Ann Emerg Med. 1999 Aug;34(2):155-9. doi: 10.1016/s0196-0644(99)70223-4.
To determine the rate of interobserver reliability of the Canadian Emergency Department Triage and Acuity Scale (CTAS).
Ten physicians and 10 nurses were randomly selected to review and assign a triage level on 50 ED case summaries containing presenting complaint, mode of arrival, vital signs, and a verbatim triage note. The rate of agreement within and between groups of raters was determined using kappa statistics. One-way, 2-way analysis of variance (ANOVA) and combined ANOVA were used to quantify reliability coefficients for intraclass and interclass correlations.
The overall chance-corrected agreement kappa for all observers was.80 (95% confidence interval [CI] .79 to .81), and the probability of agreement between 2 random observers on a random case was.539. For nurses alone, kappa=.84 (95% CI .83 to .85, P = .598), and for doctors alone, kappa= .83 (95% CI .81 to .85, P = .566).
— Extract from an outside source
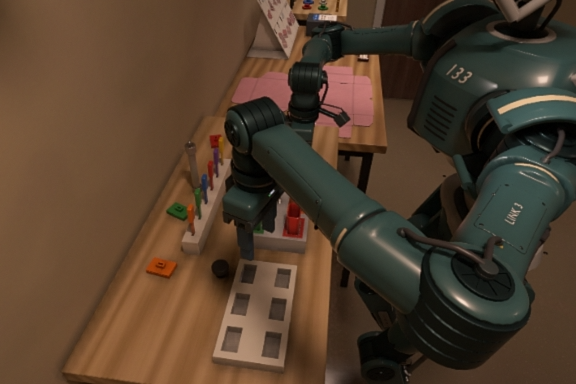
The 1-way, 2-way ANOVA and combined ANOVA showed that the reliability coefficients (84%) for both nurses and physicians were similar to the kappa values. A combined ANOVA showed there was a. 2-point difference with physicians assigning a higher triage level.
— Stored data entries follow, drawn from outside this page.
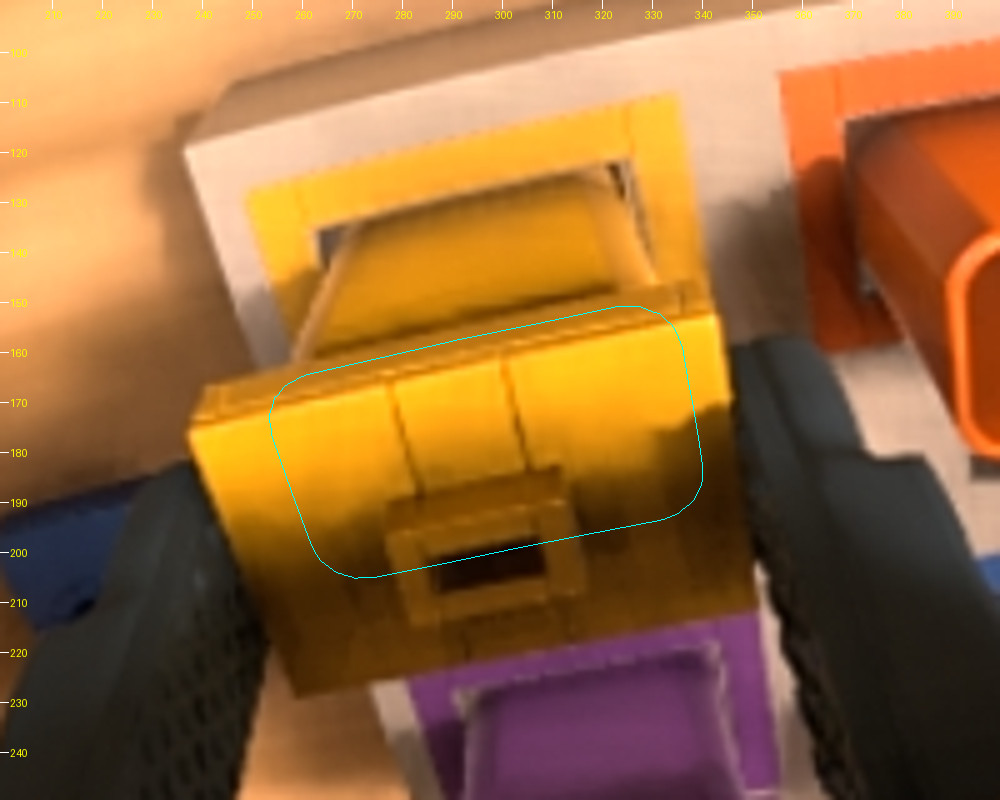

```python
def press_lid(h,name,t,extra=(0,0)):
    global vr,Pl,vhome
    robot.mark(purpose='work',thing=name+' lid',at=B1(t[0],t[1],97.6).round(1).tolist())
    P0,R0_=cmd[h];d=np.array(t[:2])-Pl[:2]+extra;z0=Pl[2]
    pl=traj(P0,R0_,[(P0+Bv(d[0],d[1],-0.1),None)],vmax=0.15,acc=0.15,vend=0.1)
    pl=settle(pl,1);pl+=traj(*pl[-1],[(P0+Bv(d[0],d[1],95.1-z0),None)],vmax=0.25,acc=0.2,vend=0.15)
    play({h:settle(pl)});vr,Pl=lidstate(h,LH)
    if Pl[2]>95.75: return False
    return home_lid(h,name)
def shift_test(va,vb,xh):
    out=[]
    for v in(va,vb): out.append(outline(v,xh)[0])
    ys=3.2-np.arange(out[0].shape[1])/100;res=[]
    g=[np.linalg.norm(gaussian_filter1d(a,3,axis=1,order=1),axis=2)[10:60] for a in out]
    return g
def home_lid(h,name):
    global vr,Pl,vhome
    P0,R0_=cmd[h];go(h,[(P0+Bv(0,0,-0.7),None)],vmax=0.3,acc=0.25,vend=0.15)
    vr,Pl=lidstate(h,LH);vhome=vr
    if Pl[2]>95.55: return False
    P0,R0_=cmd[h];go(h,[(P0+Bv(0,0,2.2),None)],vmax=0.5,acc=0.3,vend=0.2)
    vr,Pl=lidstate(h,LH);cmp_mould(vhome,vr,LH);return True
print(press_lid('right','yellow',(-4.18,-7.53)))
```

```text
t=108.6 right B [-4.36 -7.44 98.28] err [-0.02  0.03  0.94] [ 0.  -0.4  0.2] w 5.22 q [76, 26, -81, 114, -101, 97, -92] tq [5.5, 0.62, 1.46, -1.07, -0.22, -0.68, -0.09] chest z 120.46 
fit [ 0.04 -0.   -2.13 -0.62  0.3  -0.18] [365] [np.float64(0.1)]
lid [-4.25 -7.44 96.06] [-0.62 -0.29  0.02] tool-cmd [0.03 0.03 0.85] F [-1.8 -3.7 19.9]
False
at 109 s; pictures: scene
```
The high rate of interobserver agreement has important implications for case mix comparisons and suggests that this scale is understood and interpreted in a similar fashion by nurses and physicians.
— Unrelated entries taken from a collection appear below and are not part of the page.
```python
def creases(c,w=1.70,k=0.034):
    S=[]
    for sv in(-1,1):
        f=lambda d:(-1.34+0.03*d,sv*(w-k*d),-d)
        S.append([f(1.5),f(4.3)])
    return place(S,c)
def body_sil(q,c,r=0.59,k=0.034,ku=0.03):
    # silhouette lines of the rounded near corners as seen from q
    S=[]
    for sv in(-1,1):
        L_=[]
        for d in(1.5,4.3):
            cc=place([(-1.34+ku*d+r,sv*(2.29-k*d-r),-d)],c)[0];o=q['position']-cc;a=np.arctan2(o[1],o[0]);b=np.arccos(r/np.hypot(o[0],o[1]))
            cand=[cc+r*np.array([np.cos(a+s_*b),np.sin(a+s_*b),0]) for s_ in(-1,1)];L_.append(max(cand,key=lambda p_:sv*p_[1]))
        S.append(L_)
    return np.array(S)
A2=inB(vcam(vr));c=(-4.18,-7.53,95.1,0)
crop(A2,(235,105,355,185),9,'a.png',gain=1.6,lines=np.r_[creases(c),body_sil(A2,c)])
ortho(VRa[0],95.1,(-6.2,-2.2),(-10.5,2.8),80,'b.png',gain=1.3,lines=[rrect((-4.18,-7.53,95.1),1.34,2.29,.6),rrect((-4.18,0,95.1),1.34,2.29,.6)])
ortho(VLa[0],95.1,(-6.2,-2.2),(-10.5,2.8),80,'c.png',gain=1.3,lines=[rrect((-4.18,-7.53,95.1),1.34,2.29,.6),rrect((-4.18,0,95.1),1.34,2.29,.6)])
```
确定加拿大急诊科分诊与 acuity 量表(CTAS)的观察者间信度。
随机选择 10 名医生和 10 名护士,对 50 份急诊科病例摘要进行评估并确定分诊级别,这些病例摘要包含就诊主诉、到达方式、生命体征及一份逐字记录的分诊记录。使用卡方统计量确定评分者组内及组间的一致率。采用单向、双向方差分析(ANOVA)及联合 ANOVA 来量化组内和组间相关性的信度系数。
所有观察者的总体校正机遇一致率卡方值为 0.80(95%置信区间[CI] 0.79 至 0.81),两名随机观察者对随机病例的一致概率为 0.539。仅对于护士,卡方值 = 0.84(95%CI 0.83 至 0.85,P = 0.598),仅对于医生,卡方值 = 0.83(95%CI 0.81 至 0.85,P = 0.566)。单向、双向 ANOVA 及联合 ANOVA 显示,护士和医生的信度系数(84%)与卡方值相似。联合 ANOVA 显示存在 2 分的差异,医生给出的分诊级别更高。
观察者间的高一致率对病例组合比较具有重要意义,表明护士和医生对该量表的理解和解释方式相似。